- Xumo TV, a free, ad-supported streaming service, has grown revenue more than 300% in the past year.
- Most of the growth came from new deals with industry partners like Comcast and T-Mobile, Xumo CEO Colin Petrie-Norris told Business Insider.
- The company is a potential acquisition target and is in discussions with various companies.
As traditional MVPDs, cable, and broadcast companies face pressure to innovate through OTT services to keep up with changing viewing habits, ad-supported video on demand streaming services, like Xumo TV, are reaping the benefit.
AVODs that are privately owned don’t share many of their business results, but Xumo TV, a streaming service that launched in 2011 as a joint venture between Viant and Panasonic, told Business Insider that it had huge revenue gains in 2018.
Xumo’s revenue grew more than 300% in the first quarter of 2019 versus a year ago while streaming hours doubled, CEO Colin Petrie-Norris said.

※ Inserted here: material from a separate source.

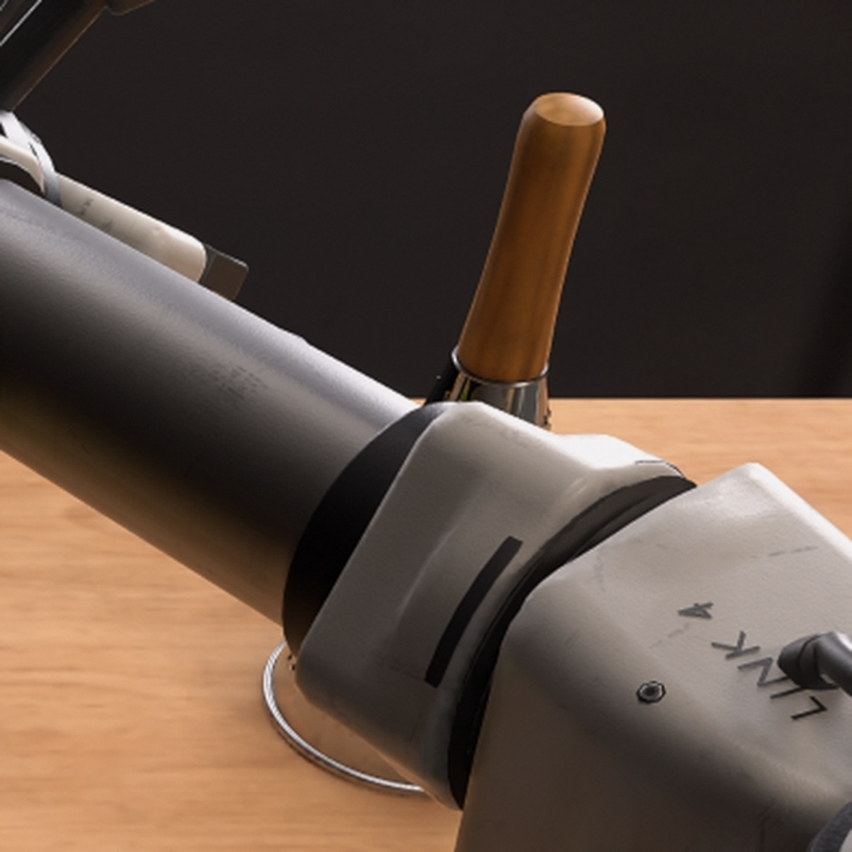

He wouldn’t give raw revenue numbers but said that in the fourth quarter, Xumo was profitable for the first time.
Xumo is targeted toward millennials and other digitally savvy viewers who are unhappy with pricey linear-TV options and are willing to sacrifice the latest news and movies for free video content.

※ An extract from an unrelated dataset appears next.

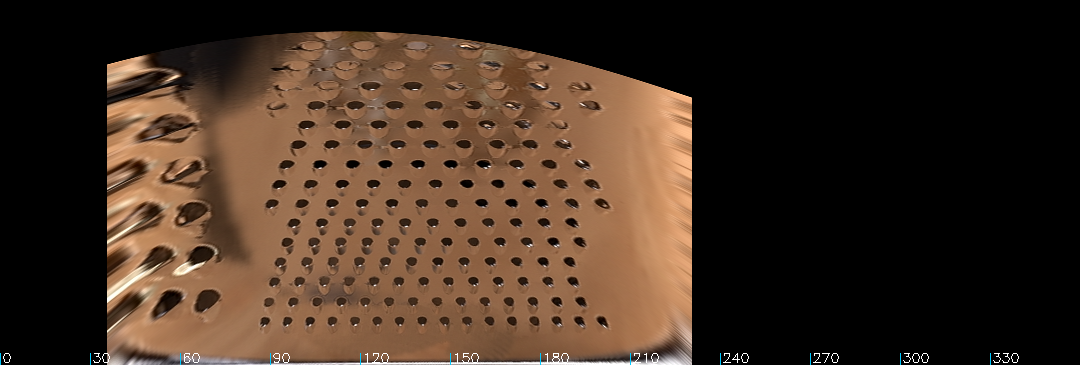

Competitors Pluto TV and Tubi also said they made a profit by the end of 2018, a bright spot in the free AVOD industry sector where streamers such as Hulu, YouTube, and DirecTV are known to have poor margins.
Deals with traditional service providers
The free AVODs don’t all share their monthly average users, but Xumo, with 5.5 million monthly average users, falls behind Viacom-owned Pluto TV’s 12 million MAU and Sony Crackle’s roughly 10 million MAU.
The bulk of Xumo’s growth over the past year came from new distribution deals, Petrie-Norris said.
Xumo, along with Viacom-owned Pluto TV, comes preloaded on Xfinity Flex service, Comcast’s new $5-a-month aggregation service for its broadband customers.
Xumo is also included in T-Mobile’s recently announced TV service TVision Home, a $100-a-month streamer with more than 150 channels.
Petrie-Norris said Xumo is launching a FireTV app for Xumo and will be rolling out on two more devices in the coming months. While the service is in 35 million US homes, or 27% of US households, Petrie-Norris said he expects to be in 80% of US homes in a year. It’s also launching in Europe later this year.
Xumo, like all AVODs, is also likely benefiting from the slow rise of video streaming subscription costs. In the past few months, DirecTV Now, Fubo TV, and YouTube TV have all increased their monthly prices to $50 a month or more.
“Streaming is new pay-TV bundle,” streaming analyst Dan Rayburn told Business Insider. The selling point of vMVPDs used to be that they cost less and provided more flexibility in service choices, Rayburn said. Now, the rates are nearing those of linear TV rates and there are fewer choices.
Read more: FuboTV raised prices after ‘severely’ underpricing its service and has a plan to dominate the digital TV industry
Xumo thinks the key to its success is its advertising strategy
Petrie-Norris said Xumo’s done well with content providers because they typically charge no upfront fees, instead sharing advertising revenue with Xumo.
Xumo lets distribution partners like Comcast or T-Mobile sell their own ads or allow Xumo to sell ads for them, Petrie-Norris said.
AVODs won’t replace traditional cable TV. They don’t include the content like sports and news that consumers covet.
But they increasingly look like likely M&A targets as people are hitting their limit for paid TV. After Viacom’s $340 million acquisition of Pluto, Viacom’s CFO said he thought Pluto could become a billion-dollar business.
There have been unconfirmed reports that Sinclair is looking to buy Xumo. Petrie-Norris wouldn’t discuss specifics but said the company is in discussions with various interested companies.
“We will select a partner if it’s the right partner for us and they believe as much as we do in this model,” he said.